Einweihung des Rudi-Dutschke-Weges
Interview mit Helmut Dutschke

 

Was halten Sie von der Benennung einer Straße nach ihrem Bruder Rudi Dutschke?
H. Dutschke: Ich sehe in dieser Benennung einen ersten Ansatzpunkt. Vielleicht wird es irgendwann einmal einen Platz geben, wo Studenten miteinander diskutieren. So wie man früher zu DDR-Zeiten über bestimmte Dinge nicht reden konnte, das kann keine Lösung sein.
Wir wollten Rudi eine Gedenktafel in der Aula des Luckenwalder Gymnasiums widmen, wo er zur Schule gegangen ist. Dagegen wehrte sich die Schulleitung. Rudi Dutschke war – aus Sicht der DDR – ein Westproblem. Der Bürgermeister hingegen gestattete, daß eine Gedenktafel auf der Straße aufgestellt wurde. Da gehörte sie auch hin, denn Rudi war ein Mann der Straße.

War Rudi Dutschke schon in jungen Jahren so politisch aktiv ?
H. Dutschke: Rudi war ein typischer Brandenburger, eigenwillig und unberechenbar. Fontane sagte mal: "Wer mit 19 kein Revolutionär ist, der hat kein Herz. Wer mit 40 noch ein Revolutionär ist, hat keinen Verstand." Das paßte genau auf Rudi, da er mit 39 Jahren gestorben ist.
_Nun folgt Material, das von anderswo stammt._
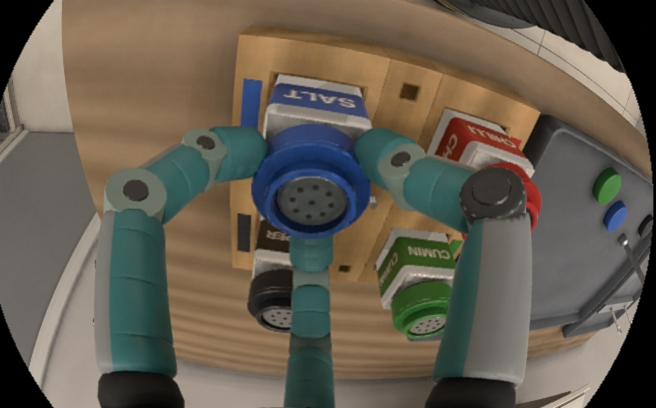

Wie standen Sie anfangs zu Rudi Dutschkes politischen und gesellschaftlichen Aktivitäten ?
Helmut Dutschke: Wir haben erst 1967 - nachdem wir ihn im West-Fernsehen gesehen haben - gewußt, daß er politisch so engagiert war. Damals dachte man, die Teilung zwischen West und Ost würde nur zwei Jahre dauern, sonst hätte meine Mutter ihn nicht gehen lassen. Rudi durfte in Leipzig nicht studieren, weil er den Militärdienst verweigert hatte. Er pendelte immer zur FU nach West- Berlin, 1961 ist er dann endgültig in den Westen gezogen.

Wie beurteilen Sie, daß die Studenten heute kaum mehr etwas über Rudi Dutschke wissen ?
H. Dutschke: Das liegt daran, daß in den Schulen zuwenig über diese Zeit berichtet wird. In den Lehrplänen ist das nicht vorgesehen. Seit ich 1994 in Rente gegangen bin, tue ich etwas dafür, daß Rudis Name nicht vergessen wird.